8 juin 2026
Trois verres, trois tours, une philosophie. L’ataya, ce thé vert à la menthe servi au Sénégal, n’est pas une simple boisson : c’est un moment de partage, un langage social codifié où s’exprime la teranga, l’hospitalité légendaire de l’Afrique de l’Ouest. Retour sur un rituel qui traverse les générations.
L’ataya se prépare dans une théière métallique posée sur un réchaud à charbon, à partir de thé vert chinois, de menthe fraîche et d’une grande quantité de sucre. La recette varie d’une famille à l’autre, mais la chorégraphie reste immuable : on verse le thé en hauteur pour le faire mousser, on le fait longuement infuser, et on le sert dans de petits verres en porcelaine disposés en cercle.
Le maître du thé, souvent l’homme le plus âgé de l’assemblée, dirige la cérémonie avec précision.
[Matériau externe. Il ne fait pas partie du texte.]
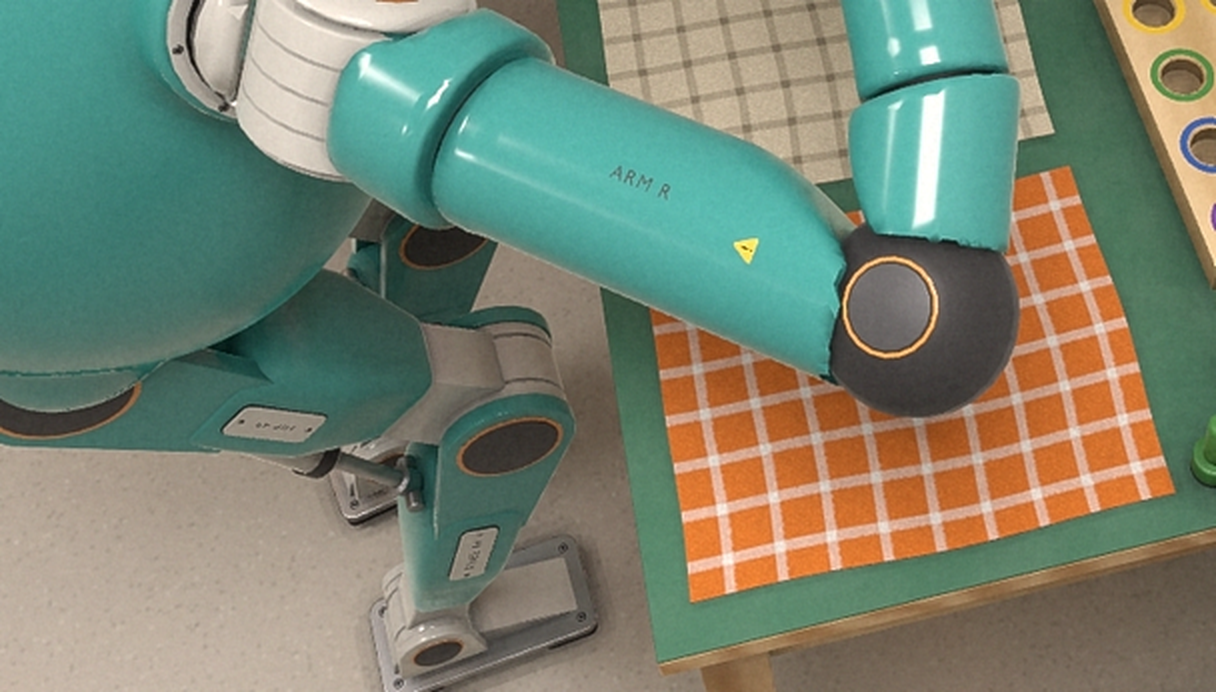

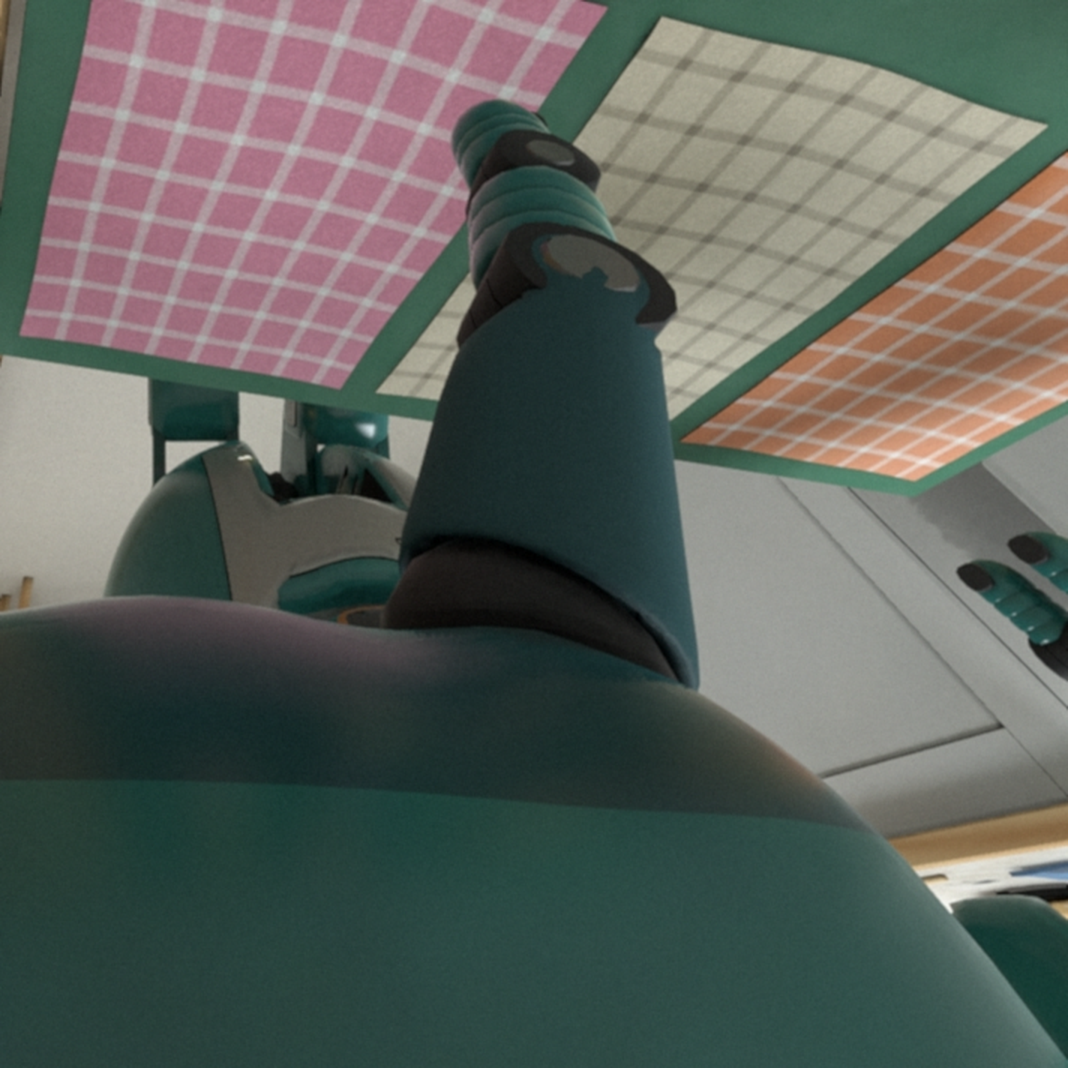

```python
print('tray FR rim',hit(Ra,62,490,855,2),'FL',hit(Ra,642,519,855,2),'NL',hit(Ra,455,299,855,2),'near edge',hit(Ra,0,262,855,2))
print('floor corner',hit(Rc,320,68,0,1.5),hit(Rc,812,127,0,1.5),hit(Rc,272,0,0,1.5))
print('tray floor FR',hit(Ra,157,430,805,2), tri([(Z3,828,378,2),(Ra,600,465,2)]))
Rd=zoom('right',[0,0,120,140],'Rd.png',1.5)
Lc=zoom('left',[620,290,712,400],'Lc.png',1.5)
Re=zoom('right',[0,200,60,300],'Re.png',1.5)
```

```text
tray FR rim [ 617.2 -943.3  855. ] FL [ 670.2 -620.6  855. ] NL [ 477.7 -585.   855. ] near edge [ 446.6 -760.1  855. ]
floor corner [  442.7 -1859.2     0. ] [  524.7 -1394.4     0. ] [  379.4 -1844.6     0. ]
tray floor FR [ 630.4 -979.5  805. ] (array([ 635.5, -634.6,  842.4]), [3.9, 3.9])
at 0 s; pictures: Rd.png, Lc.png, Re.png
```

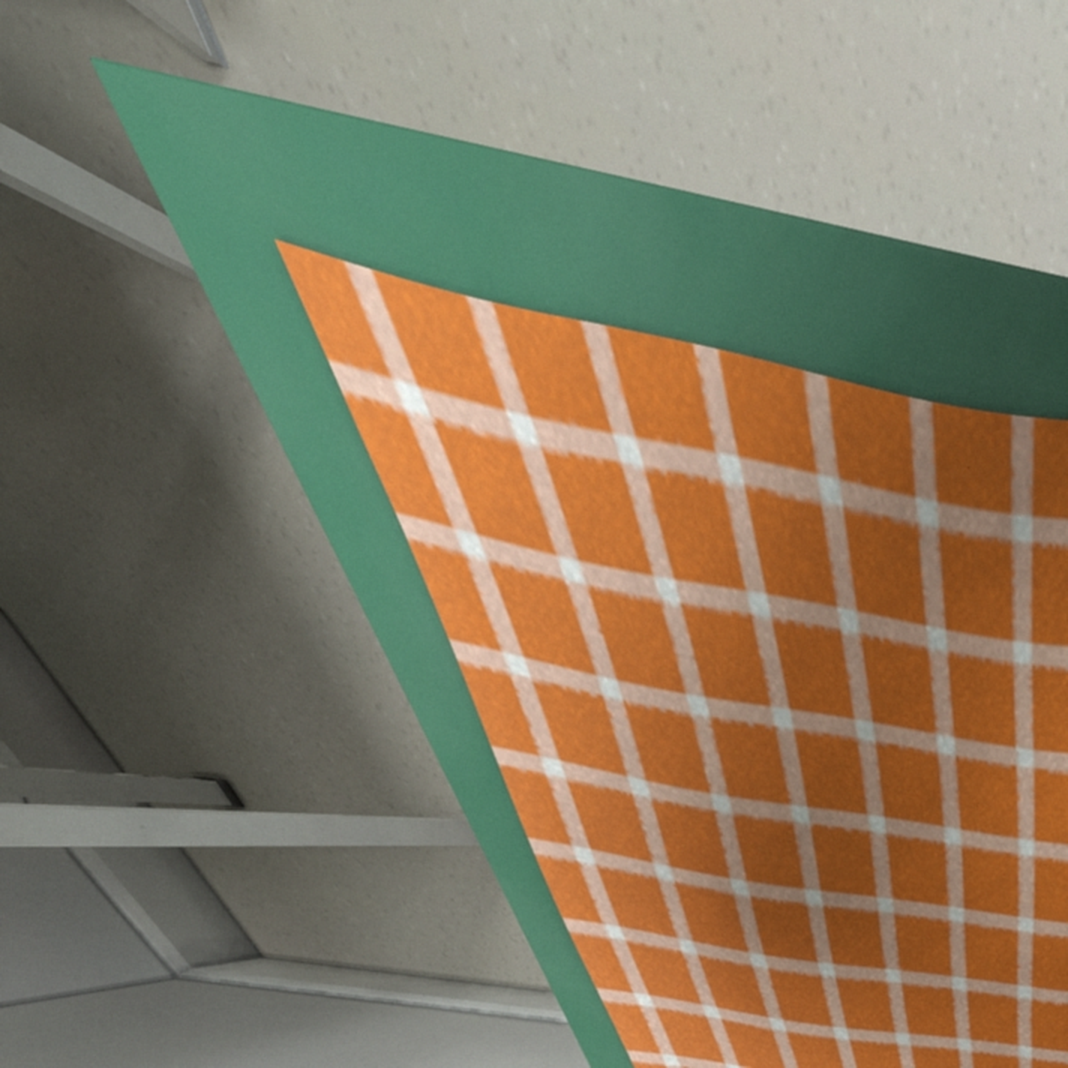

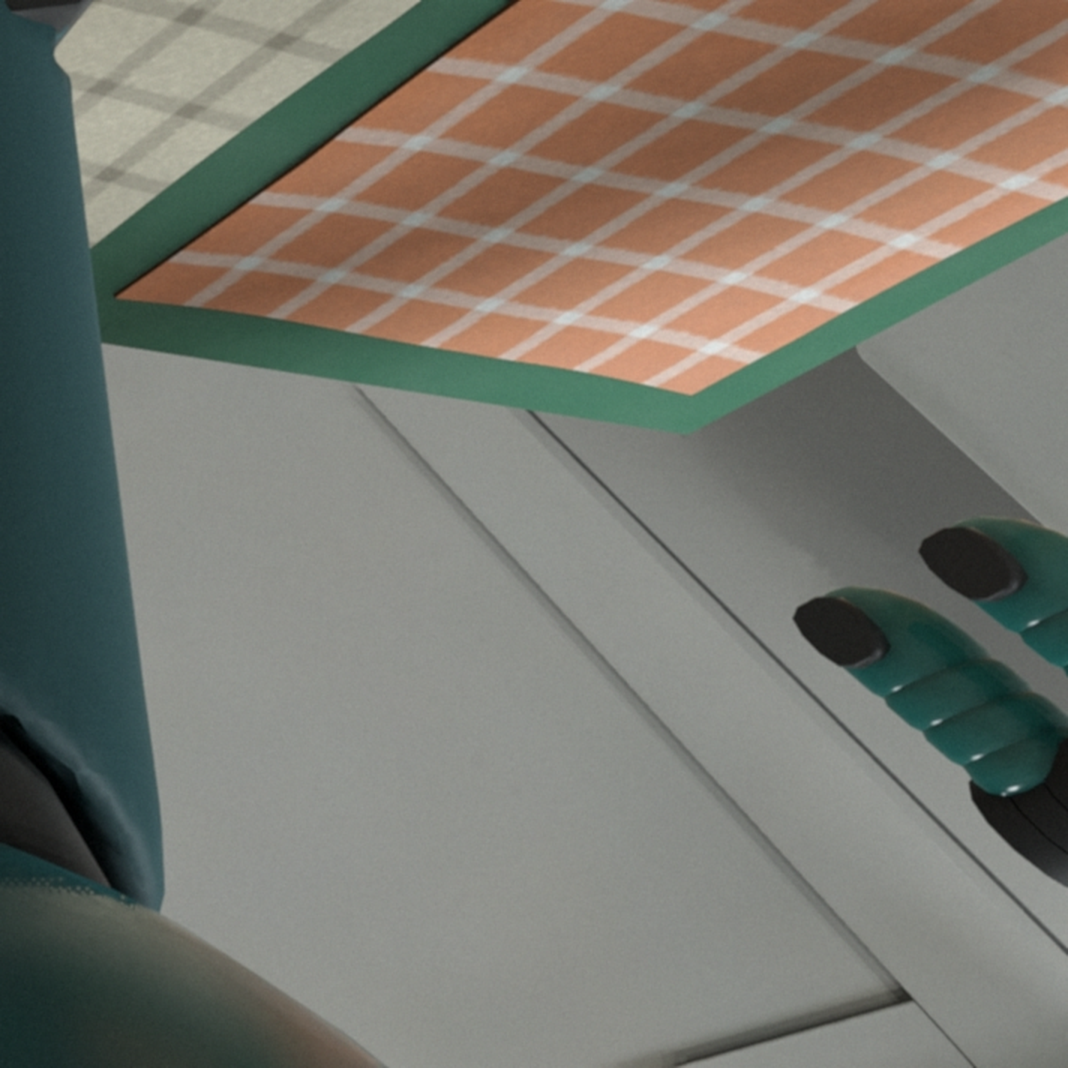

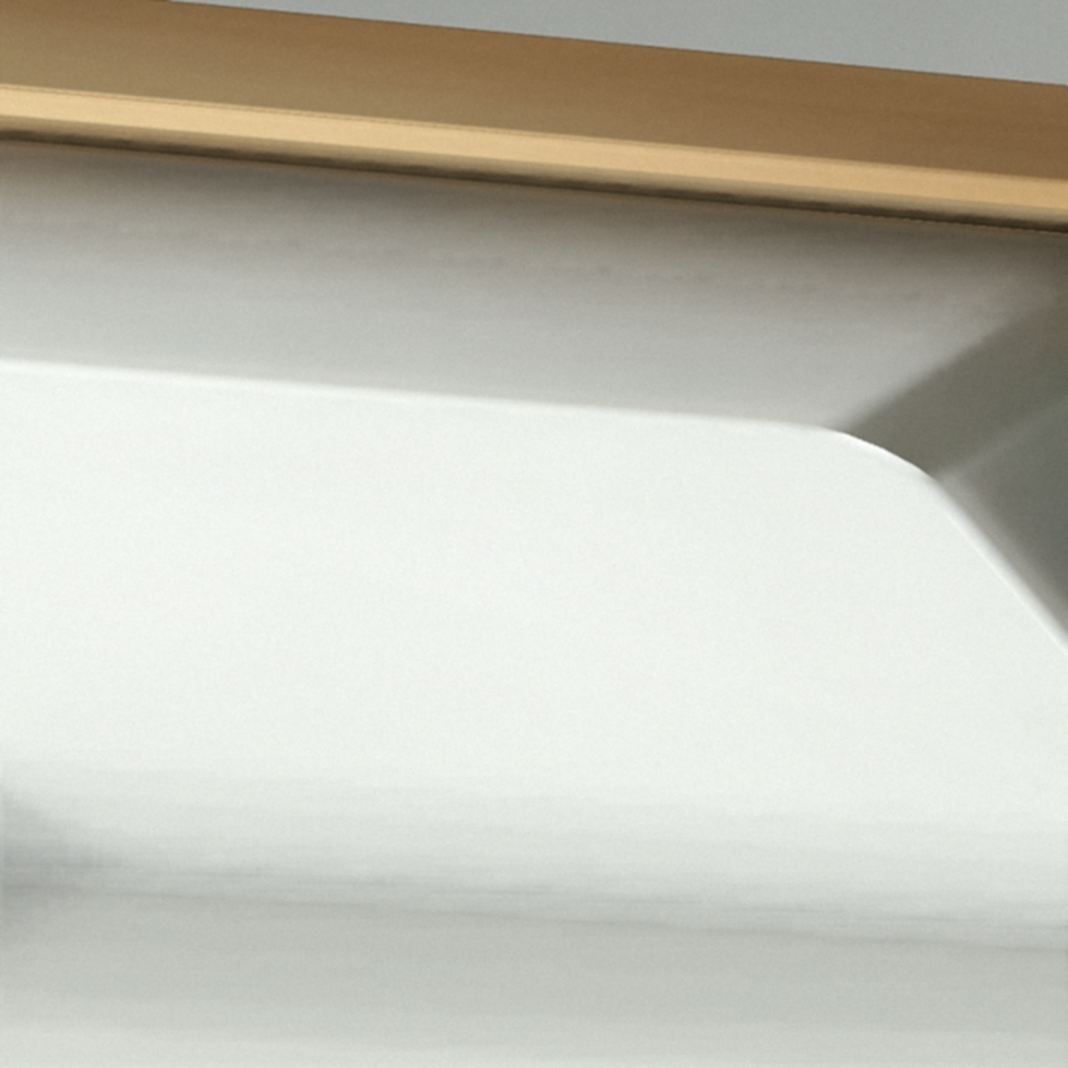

Il goûte d’abord, ajuste le sucre, puis distribue les verres. Refuser l’ataya revient presque à refuser le lien : accepter, c’est accepter du temps donné.
Au Sénégal, la tradition veut que l’ataya se boive en trois étapes distinctes, chacune porteuse d’un message. Le premier verre, très sucré, est celui de l’amitié : il se boit d’une traite, en signe d’ouverture à l’autre. Le deuxième, plus corsé, célèbre l’amour et la profondeur des sentiments. Le troisième, légèrement amer, appelle la sagesse : on le savoure lentement, comme on réfléchit à la vie.
Cette progression n’a rien d’arbitraire. Elle raconte le mouvement même de toute relation humaine : l’élan initial, l’attachement qui se construit, puis la maturité qui prend du recul. Boire l’ataya en silence, sans discuter, relève presque du sacrilège.
À Dakar, à Saint-Louis, dans les villages du fleuve comme sur les places publiques, l’ataya reste un marqueur identitaire fort. On la partage après le travail, lors des visites familiales, dans les cours sablonneuses au coucher du soleil. Les jeunes apprennent à préparer la cérémonie en observant les aînés, geste après geste.
La diaspora sénégalaise, de Paris à New York, perpétue ce rituel comme un fil d’attache. Organiser un ataya, c’est recréer un coin de Sénégal, retrouver le bruit de l’eau versée en hauteur, la mousse dorée qui se forme, l’odeur mentholée qui emplit la pièce. Un art modeste et souverain, qui prouve qu’une culture tient parfois dans une théière.